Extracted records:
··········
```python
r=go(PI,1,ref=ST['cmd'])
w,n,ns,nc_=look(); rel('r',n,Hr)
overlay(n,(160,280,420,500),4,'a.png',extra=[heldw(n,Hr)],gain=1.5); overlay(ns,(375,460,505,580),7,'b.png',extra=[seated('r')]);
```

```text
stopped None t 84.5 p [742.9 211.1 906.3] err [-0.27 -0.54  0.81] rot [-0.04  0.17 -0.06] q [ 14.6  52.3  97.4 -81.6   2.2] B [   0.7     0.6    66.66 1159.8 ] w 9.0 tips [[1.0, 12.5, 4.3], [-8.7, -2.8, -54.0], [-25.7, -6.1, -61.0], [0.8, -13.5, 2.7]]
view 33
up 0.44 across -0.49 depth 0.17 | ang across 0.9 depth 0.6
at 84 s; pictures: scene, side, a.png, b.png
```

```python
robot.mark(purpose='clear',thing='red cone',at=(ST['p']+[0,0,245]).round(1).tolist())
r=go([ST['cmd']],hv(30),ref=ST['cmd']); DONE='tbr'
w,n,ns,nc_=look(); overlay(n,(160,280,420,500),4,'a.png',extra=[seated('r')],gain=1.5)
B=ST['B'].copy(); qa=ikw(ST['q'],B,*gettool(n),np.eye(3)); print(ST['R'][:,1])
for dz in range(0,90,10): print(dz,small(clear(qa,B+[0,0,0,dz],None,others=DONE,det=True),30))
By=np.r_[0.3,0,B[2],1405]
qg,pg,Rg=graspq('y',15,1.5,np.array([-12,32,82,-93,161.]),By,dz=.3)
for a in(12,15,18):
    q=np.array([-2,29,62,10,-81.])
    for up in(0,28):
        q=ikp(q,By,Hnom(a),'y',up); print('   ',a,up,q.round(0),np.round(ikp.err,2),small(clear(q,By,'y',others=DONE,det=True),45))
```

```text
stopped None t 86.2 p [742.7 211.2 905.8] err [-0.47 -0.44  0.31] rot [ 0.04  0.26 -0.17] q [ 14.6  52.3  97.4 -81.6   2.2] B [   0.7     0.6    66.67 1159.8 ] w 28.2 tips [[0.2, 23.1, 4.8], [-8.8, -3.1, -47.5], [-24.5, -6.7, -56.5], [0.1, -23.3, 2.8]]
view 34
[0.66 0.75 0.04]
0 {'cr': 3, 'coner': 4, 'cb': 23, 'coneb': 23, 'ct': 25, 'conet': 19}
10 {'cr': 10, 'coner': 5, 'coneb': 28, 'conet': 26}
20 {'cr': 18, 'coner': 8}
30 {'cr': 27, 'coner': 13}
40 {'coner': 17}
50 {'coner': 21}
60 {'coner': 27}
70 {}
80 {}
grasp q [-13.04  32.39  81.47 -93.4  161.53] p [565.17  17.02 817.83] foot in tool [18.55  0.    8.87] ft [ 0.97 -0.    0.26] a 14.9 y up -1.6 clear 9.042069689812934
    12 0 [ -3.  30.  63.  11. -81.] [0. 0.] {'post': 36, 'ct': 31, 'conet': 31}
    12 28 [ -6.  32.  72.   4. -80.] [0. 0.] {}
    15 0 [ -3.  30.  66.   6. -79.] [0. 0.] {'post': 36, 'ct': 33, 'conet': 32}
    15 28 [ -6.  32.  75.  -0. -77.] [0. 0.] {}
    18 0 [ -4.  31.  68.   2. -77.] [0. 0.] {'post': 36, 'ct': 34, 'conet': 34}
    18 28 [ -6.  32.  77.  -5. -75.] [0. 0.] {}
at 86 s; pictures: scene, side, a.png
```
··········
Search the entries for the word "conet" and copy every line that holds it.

0 {'cr': 3, 'coner': 4, 'cb': 23, 'coneb': 23, 'ct': 25, 'conet': 19}
10 {'cr': 10, 'coner': 5, 'coneb': 28, 'conet': 26}
    12 0 [ -3.  30.  63.  11. -81.] [0. 0.] {'post': 36, 'ct': 31, 'conet': 31}
    15 0 [ -3.  30.  66.   6. -79.] [0. 0.] {'post': 36, 'ct': 33, 'conet': 32}
    18 0 [ -4.  31.  68.   2. -77.] [0. 0.] {'post': 36, 'ct': 34, 'conet': 34}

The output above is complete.